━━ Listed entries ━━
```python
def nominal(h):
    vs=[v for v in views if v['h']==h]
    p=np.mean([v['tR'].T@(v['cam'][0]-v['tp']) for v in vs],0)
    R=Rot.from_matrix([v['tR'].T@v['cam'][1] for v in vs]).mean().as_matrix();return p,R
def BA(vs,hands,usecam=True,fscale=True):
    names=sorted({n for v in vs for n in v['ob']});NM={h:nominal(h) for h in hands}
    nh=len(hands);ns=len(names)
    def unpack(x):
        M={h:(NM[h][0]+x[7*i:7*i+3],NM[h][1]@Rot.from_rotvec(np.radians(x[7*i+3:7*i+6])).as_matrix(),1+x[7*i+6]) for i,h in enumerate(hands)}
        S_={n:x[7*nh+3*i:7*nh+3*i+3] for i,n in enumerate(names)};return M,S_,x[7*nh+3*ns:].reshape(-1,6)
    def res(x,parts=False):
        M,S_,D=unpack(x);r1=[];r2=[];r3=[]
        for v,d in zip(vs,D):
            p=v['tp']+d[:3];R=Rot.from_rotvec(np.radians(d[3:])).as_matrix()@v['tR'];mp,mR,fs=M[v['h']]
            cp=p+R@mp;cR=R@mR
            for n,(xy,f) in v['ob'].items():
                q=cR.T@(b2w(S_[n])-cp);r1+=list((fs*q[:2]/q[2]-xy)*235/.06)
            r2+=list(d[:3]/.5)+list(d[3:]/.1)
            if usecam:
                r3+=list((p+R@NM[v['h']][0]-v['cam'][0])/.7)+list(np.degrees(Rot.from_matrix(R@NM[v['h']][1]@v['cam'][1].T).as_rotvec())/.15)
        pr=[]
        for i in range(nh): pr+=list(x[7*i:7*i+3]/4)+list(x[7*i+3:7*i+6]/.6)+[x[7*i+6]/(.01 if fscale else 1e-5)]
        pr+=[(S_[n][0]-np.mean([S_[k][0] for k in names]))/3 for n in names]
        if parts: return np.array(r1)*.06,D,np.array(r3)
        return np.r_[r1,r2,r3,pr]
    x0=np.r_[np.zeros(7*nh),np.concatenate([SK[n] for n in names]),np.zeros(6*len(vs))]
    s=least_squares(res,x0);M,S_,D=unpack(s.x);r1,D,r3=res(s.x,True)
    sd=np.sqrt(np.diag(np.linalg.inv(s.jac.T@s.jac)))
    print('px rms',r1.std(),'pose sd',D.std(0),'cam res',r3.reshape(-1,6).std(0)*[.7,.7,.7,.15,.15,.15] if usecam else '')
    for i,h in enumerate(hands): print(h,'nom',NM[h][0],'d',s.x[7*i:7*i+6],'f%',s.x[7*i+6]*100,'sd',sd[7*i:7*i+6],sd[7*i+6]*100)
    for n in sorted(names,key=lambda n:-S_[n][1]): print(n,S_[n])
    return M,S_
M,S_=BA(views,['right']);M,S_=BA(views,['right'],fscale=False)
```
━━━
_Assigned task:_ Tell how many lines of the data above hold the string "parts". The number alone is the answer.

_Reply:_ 2